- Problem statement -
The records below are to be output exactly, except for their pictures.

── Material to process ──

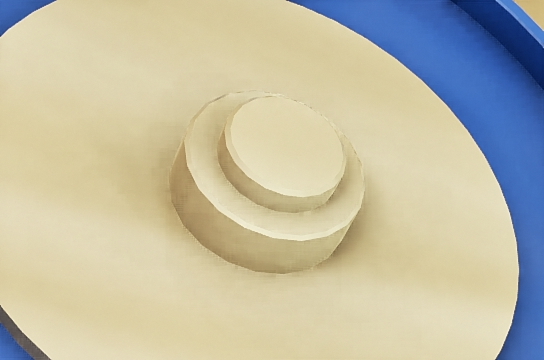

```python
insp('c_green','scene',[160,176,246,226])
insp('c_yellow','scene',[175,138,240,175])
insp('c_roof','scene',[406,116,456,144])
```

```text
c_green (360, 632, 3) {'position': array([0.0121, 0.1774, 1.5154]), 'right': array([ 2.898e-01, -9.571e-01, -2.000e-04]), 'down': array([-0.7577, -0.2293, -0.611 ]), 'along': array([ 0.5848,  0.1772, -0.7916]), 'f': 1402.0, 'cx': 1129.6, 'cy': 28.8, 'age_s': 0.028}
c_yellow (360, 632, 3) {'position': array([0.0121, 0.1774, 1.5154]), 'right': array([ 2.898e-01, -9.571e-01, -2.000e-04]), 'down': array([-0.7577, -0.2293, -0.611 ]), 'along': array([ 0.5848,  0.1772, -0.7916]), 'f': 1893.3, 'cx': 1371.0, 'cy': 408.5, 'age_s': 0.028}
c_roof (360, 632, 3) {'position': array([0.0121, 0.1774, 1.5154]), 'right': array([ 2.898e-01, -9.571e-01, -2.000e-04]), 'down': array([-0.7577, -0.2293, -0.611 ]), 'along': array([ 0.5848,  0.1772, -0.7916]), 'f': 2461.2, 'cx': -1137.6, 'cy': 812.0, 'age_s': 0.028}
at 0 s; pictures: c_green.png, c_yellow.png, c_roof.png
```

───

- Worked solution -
```python
insp('c_green','scene',[160,176,246,226])
insp('c_yellow','scene',[175,138,240,175])
insp('c_roof','scene',[406,116,456,144])
```

```text
c_green (360, 632, 3) {'position': array([0.0121, 0.1774, 1.5154]), 'right': array([ 2.898e-01, -9.571e-01, -2.000e-04]), 'down': array([-0.7577, -0.2293, -0.611 ]), 'along': array([ 0.5848,  0.1772, -0.7916]), 'f': 1402.0, 'cx': 1129.6, 'cy': 28.8, 'age_s': 0.028}
c_yellow (360, 632, 3) {'position': array([0.0121, 0.1774, 1.5154]), 'right': array([ 2.898e-01, -9.571e-01, -2.000e-04]), 'down': array([-0.7577, -0.2293, -0.611 ]), 'along': array([ 0.5848,  0.1772, -0.7916]), 'f': 1893.3, 'cx': 1371.0, 'cy': 408.5, 'age_s': 0.028}
c_roof (360, 632, 3) {'position': array([0.0121, 0.1774, 1.5154]), 'right': array([ 2.898e-01, -9.571e-01, -2.000e-04]), 'down': array([-0.7577, -0.2293, -0.611 ]), 'along': array([ 0.5848,  0.1772, -0.7916]), 'f': 2461.2, 'cx': -1137.6, 'cy': 812.0, 'age_s': 0.028}
at 0 s; pictures: c_green.png, c_yellow.png, c_roof.png
```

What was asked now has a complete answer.